Lining up outside the titanium clad Science Centre in Glasgow’s redeveloped Clyde area, awaiting to board the legendary Waverly Paddle Steamer, the collision of cutting edge architecture and clever 1940’s engineering seemed very apt, as the night ahead was full of old and new ideas sailing abeam.
Tonight’s punters, all stylishly wrapped up for the voyage down the Clyde, must have been quite a sight for the Waverly’s crew, compared to the normal cargo of OAPs and bum-bag wearing tourists that flock aboard every summer to visit the coloured houses of Tobermory, or the immense Abbey on the Isle of Iona. As these stars boarded, the colours for their voyage were in the form of disco lights not cottages; and instead of hymns, tunes were provided by two cathedral sized acts: Optimo, and Melting Pot DJs -both hailing from the Waverly’s home town; Glasgow.
No-one needed to be up the crows nest to spot that the music was going to be brilliant with that line up, and no-one was disappointed. Starting off with some Beach Boys and 1970’s funk blaring out from PA’s all over the ship, Melting Pot kicked straight into the party tunes, and that was the theme for the night. As the Waverly silently steamed past industrial sized scrap yards, huge ship building warehouses, and under the altitudes of the Erskine Bridge, the setting was just as important as the music. It’s not often you dance on the deck of a ship whilst being mooned at by jakeys on the river side, or boogie down in the brig as you whiz past mysterious islands as sailors serve you port.
Later, as the Waverly swooped round to port and headed homewards, Optimo and Melting Pot played proper party sets, full of 80’s arpeggio synths, hands clap-clap-claps, breaking beats, and big songs like Prince’s ‘Raspberry Beret’, taking turns commanding the bridge of both rooms.
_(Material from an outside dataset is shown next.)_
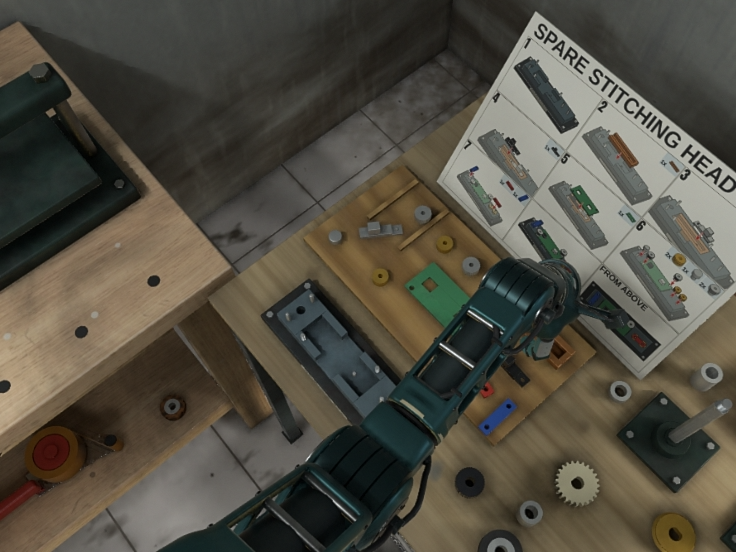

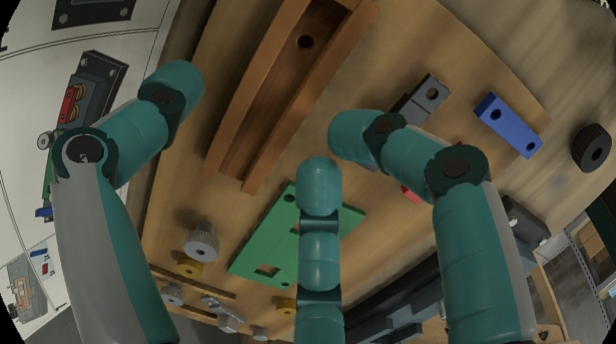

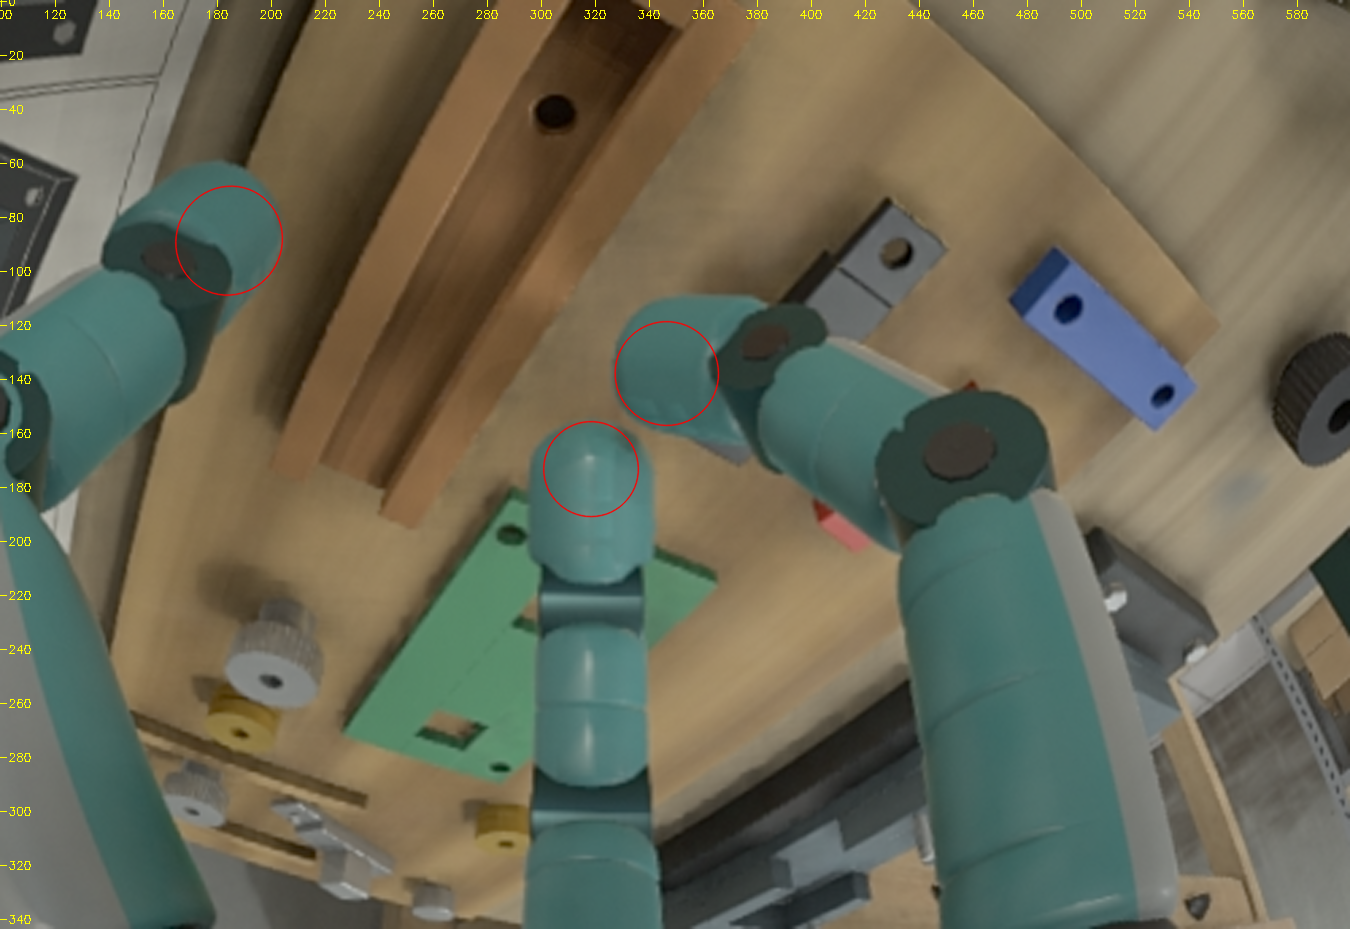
Whilst JG Wilkes, JD Twitch, DJs Pip and Mark spun the records below deck, people’s minds were being spun by the lightshow above deck. Darkness fell, and Glasgow lit up, and it trumped even Optimo’s genius light shows at their now legendary Sub Club residency. Gone were the Jakes and Scrap heaps; masked by the neon lights of the motorways, strangely lit-half built warships, and expensive high rise apartments. We were no longer being mooned at, but being waved at and cheered on by residents of the flats, all whilst the Waverly sped flat-out homeward bound, sound-tracked by the best party music the UK has to offer.
As the boat docked, and the punters that weren’t keeling over in joy from the experience stormed the shore to hit up the Sub Club after party, no-one could argue that the 70’s funk to cutting edge electro sets were something even a peg-legged pirate to dance to, and that the Rizla River Boat Shuffle – with it’s excellent line up and enchanting setting – was definitely in a league of its own.